А Борис Пастернак дал другое определение: «Книга есть кубический кусок горячей, дымящейся совести — и больше ничего».

Владимиру Высоцкому не довелось узреть свои произведения в виде сброшюрованных листов печатного материала. Не выпустил он при жизни ни одной книги, да и вообще на книжных страницах ему удалось опубликовать лишь стихотворение «Из дорожного дневника» (альманах-«День поэзии», 1975), к тому же в усечённом варианте. Зато его творчество на протяжении почти двух десятилетий было и сегодня остается куском дымящейся совести, его и на­шей. И в таком вот смысле вся литературная работа Вы­соцкого с первых шагов развивалась и строилась как единая и цельная книга. Ведь, если говорить по большому сче­ту, главная задача писателя — создать книгу о времени и о себе, публикация же — дело второе.

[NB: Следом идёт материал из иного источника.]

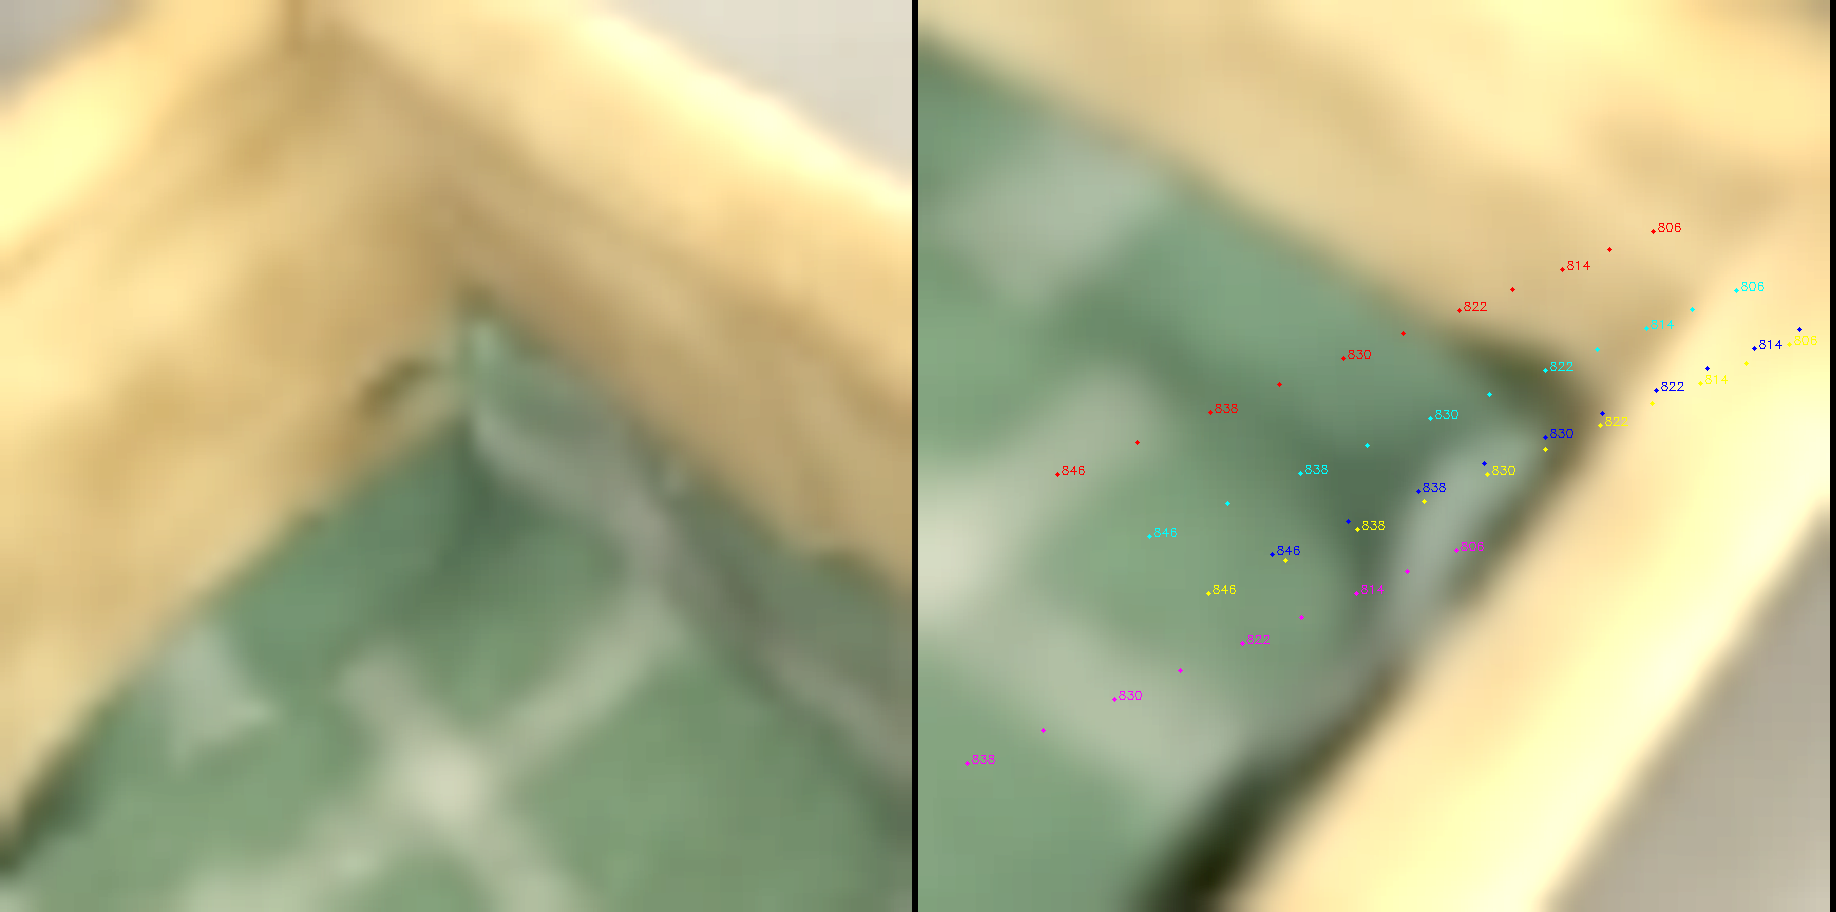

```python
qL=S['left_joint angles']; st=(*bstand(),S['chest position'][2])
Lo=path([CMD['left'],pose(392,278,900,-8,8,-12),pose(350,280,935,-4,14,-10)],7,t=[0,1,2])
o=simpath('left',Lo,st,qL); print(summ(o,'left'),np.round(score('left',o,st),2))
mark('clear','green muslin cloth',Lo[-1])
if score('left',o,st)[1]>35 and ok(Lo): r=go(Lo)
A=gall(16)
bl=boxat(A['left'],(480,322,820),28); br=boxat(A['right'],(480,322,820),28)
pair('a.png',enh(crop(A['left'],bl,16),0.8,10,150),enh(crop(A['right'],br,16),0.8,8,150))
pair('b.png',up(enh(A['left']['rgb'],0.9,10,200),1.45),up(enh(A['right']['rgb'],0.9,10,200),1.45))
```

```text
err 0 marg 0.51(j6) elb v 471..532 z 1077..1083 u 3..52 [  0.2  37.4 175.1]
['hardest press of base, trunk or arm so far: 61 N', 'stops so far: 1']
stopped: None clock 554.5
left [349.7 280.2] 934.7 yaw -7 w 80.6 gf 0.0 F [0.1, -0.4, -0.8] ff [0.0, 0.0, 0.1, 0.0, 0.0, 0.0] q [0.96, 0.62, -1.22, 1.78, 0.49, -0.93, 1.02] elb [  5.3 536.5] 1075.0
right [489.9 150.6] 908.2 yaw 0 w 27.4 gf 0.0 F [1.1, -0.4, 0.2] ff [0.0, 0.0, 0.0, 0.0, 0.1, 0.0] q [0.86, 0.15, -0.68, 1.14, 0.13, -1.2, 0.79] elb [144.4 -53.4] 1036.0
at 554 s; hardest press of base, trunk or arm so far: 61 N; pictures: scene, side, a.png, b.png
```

После смерти Высоцкого появилось уже несколько книжных изданий его стихотворений и песен. Реакция на них парадоксальна: с одной стороны, никакие тиражи пока не могут удовлетворять жадного читательского спроса, с другой стороны, приходится слышать, что, дескать, произведе­ния Высоцкого предназначены для слушания, что вне автор­ского голоса и исполнения они «не читаются».

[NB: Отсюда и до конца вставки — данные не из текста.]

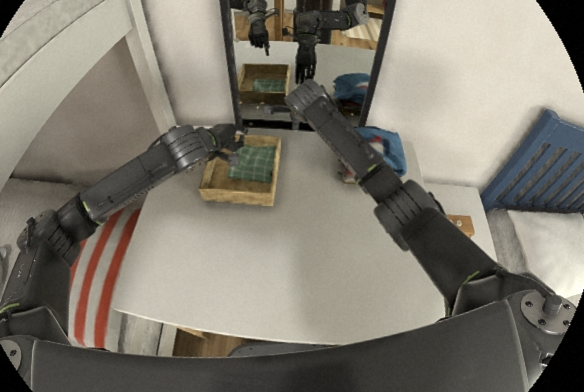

Но вопрос о «читаемости» не случаен и затрагивает сра­зу несколько вопросов более важных и крупных. Хочется разобраться в особенностях его творчества и в особен­ностях нашего восприятия.

Песни Высоцкого вошли в жизнь без спроса, без утверждения в инстанциях и разрешения «сверху». И расположились они не только на миллионах магнитофонных лент, но и в самом надежном хранилище — в людской памяти. Слушая Высоцкого, споря о нем, по-разному его оценивая, некоторые люди очень многое запомнили наизусть. Эти люди годами не открывают тома стихов лишь потому, что полностью помнят их наизусть (или очень близко к тексту) и имеют возможность «перечитывать» поэзию, листая страницы собственной памяти. Так что «читаемость» и «нечитаемость» - ощущения сугубо психологические и весьма субъективные.

Впрочем, иллюзия основательного знакомства с произведениями Высоцкого довольно скоро развеивается при обращении к потоку книжных и журнальных публикаций его текстов. К нам пришла его резкая и беспощадная политическая критика:

И нас хотя расстрелы не косили,

Но жили мы, поднять не смея глаз,-

Мы тоже дети страшных лет России,

Безвременье вливало водку в нас.

Знаменательно, что Высоцкий цитирует здесь Блока. Такой духовный максимализм, такая суровая самокритика от имени целого поколения — традиционны для русской поэзии. В этих жестких, отнюдь не ласкающих слух и тревожно бередящих душу строках можно услышать и отголосок лермонтовской «Думы»: «Перед опасностью позорно малодушны, / И перед властию презренные рабы». Прибегая к столь ответственным параллелям, не умолчим о том, что разработка классического мотива ведется у Высоцкого в стиле совсем не классическом: чего стоит, к примеру, упо­минание о водке в одном контексте со словами «Россия», «безвременье». Какое-то необычное, нестандартное сочета­ние высокого и низкого, поэзии и прозы…

Вот, может быть, и ключ ко всему Высоцкому. Не потому ли строки его произведений бывают непривычны для читательского глаза, что доля прозы в его стихах превысила обычную норму? Но ведь эстетические нормы подвижны, изменчивы, они обновляются вместе с жизнью. Оглядываясь на поэзию семидесятых годов, в которую так трудно было Высоцкому вписаться, видим, что ей очень недоставало прозы. То есть неприкрашенной повседневности, житейских подробностей и событий, какой-то повествовательной развернутости. Обратите внимание: жанр поэмы совсем задох­нулся в семидесятые годы и до сих пор очнуться не может. Потому что для поэмы мало одного только самовыражения — нужны конфликты, характеры, нужно знать, чем живут другие люди, уметь их выслушать, понять, перевоплотиться в них. В общем, недо­статочное содержание прозы в поэзии оборачивалось дефицитом правды. Вот почему приход в нашу поэзию Высоцкого с его грубоватой, но отважно-откровенной интонацией, с шумной и бесцеремонной компанией его неизящных, но весьма правдивых персонажей, с его смехом и с его болью - был исторически закономерен.